The TGMI are pleased to announce a new software tool, DECoN, that we have made available. We have also published a paper detailing the development, evaluation and implementation of DECoN in Wellcome Open Research today.
DECoN is an acronym for Detection of Exon Copy Number variants. DECoN allows a tricky class of gene mutation, known as exon CNVs, to be automatically detected through analysis of gene panel sequencing data. Typically, most labs use an entirely separate test to detect this type of mutation. Inevitably this adds time and cost, and such tests are not available for all genes.
Genes can be mutated in many different ways
The most common way for genes to be mutated is through one letter of DNA being swapped for a different letter. These are called ‘substitutions’. Deletions or insertions of a few letters of DNA also occur not uncommonly. These are called ‘indels’.
We all have hundreds of substitutions and indels and most are innocuous. But if they occur at critical points in critical genes these mutations cause genetic conditions. Together they are the predominant mutation types that cause genetic disease.
There are, though, many other mutation types and ways in which gene function can be altered. Although rarer, these are still very important, not least because they can also lead to genetic conditions.
Exon CNVs are an important cause of genetic conditions
Exon CNVs are an example of these less common, but important, mutation types.
Genes are made up of blocks, called exons, as I described in a previous blog. Sometimes, one or more whole exons are deleted or duplicated. Several different terms are used to describe this mutation type. We use the term ‘exon copy number variant’, and the short term ‘exon CNV’.
Exon CNVs typically lead to the gene code becoming scrambled and they often stop the gene working at all. We have two copies of each gene so this doesn’t necessarily cause any major problems.
But exon CNVs that occur in human disease genes are an important cause of genetic conditions. For example, about 10 percent of BRCA1 cancer causing mutations are exon CNVs.
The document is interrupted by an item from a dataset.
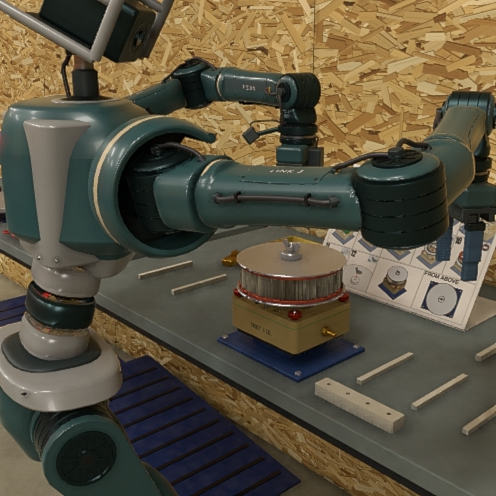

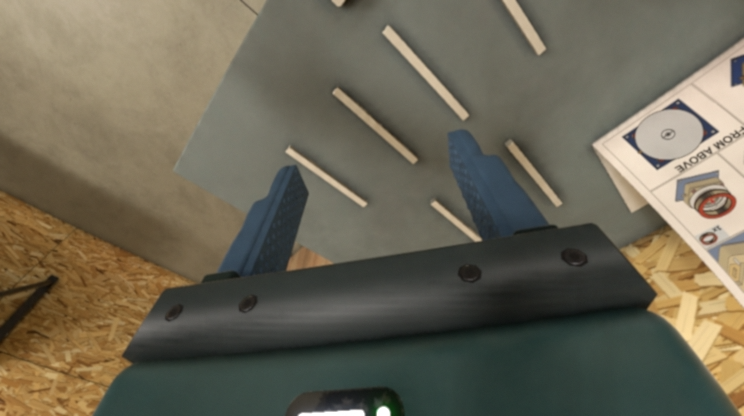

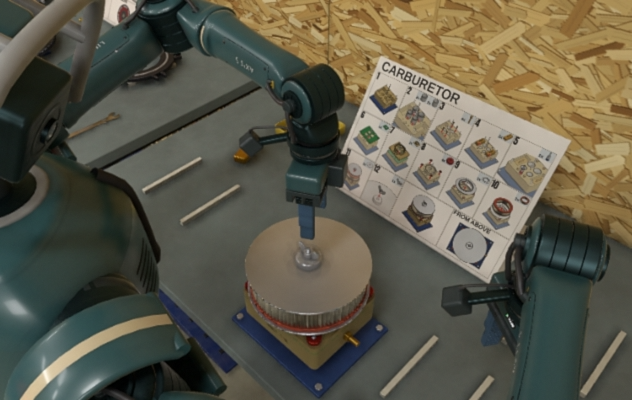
Exon CNVs are tricky to detect
DNA sequence can easily and accurately be analysed to detect substitutions and small indels. Exon CNVs have been more challenging to detect, for many different reasons, which we discuss in the DECoN paper.
In the research setting, this has led to exon CNVs typically being ignored. In the clinical setting, this is simply not acceptable for genes like BRCA1. As a result, many different methods to detect exon CNVs have been developed and deployed.
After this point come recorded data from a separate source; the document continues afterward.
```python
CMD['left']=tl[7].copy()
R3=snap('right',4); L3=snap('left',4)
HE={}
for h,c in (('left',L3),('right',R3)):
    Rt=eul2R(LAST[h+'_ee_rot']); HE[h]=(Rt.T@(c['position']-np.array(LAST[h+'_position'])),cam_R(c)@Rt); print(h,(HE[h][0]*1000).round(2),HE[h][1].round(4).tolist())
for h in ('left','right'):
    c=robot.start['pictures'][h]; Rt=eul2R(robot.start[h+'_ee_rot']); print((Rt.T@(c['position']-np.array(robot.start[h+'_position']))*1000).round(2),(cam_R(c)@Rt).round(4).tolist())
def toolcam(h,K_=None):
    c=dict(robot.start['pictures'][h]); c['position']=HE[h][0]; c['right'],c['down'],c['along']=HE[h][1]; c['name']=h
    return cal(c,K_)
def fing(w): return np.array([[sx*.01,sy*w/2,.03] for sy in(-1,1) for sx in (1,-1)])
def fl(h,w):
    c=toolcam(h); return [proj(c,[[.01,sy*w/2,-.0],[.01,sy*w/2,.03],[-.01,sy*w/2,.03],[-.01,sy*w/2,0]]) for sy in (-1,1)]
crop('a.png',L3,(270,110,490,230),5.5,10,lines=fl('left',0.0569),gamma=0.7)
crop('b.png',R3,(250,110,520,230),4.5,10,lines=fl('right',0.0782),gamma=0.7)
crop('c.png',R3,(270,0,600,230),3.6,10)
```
In my lab, we have mostly used MLPA to identify exon CNVs. Whilst accurate, it is costly, only suitable for small numbers of samples and is a separate test that needs to be done in addition to our sequencing test.
Accurate detection of exon CNVs in sequence data is now achievable
Rapid, accurate, high-throughput detection of exon CNVs has been a headache and a bottleneck in our desire to deliver fast, affordable, BRCA gene testing. Ideally, we wanted to be able to use the DNA sequence data being generated to detect substitutions and indels to also detect exon CNVs. This would allow us to have an integrated, single pipeline for all three mutation types.
Fortunately for us, Vincent Plagnol and his collaborators had developed an algorithm called ExomeDepth that can do this. Several TGMI investigators have been exploring the use of ExomeDepth to detect exon CNVs in gene panel data in the clinical setting. It works really well. Not yet perfectly, but very very well.
DECoN is a fast, accurate, exon CNV detection tool
My own group, together with Gerton Lunter’s group at The Wellcome Trust Centre for Human Genetics have focused on making a free, easy-to-use tool that optimises ExomeDepth for the clinical setting. DECoN uses the sequence data generated from the cancer gene panel that we run on 96 samples each week to generate exon CNV calls. This is fully automated and only adds 30 mins to the end of the analysis step for all 96 samples. We do confirm exon CNVs detected by DECoN by MLPA.
DECoN is very good, though there is also room for improvement, as we discuss in the paper. After undertaking 1000s of simulated and experimental evaluations we have implemented DECoN in our clinical testing lab, and its use has been approved by our accreditation body, UKAS.
DECoN has been central to our ability to roll out fast, affordable, routine cancer gene testing.
DECoN is freely available
One of the TGMI’s aims is to develop and validate flexible processes that maximise the research and clinical utilities of genetic testing. DECoN is an example of an output of this aim. To facilitate its clinical usefulness we have made an easy-to-install, packaged version available at www.icr.ac.uk/decon together with comprehensive documentation.
We have also made DECoN available on GitHub for the research user.
We hope DECoN will be useful to many, and would be happy to receive any comments or feedback.
Image: DECoN picture showing a BRCA1 exon CNV. BRCA1 contains 24 exons. Exons 8 through 13 are deleted (in red) in this sample. See our paper for more details.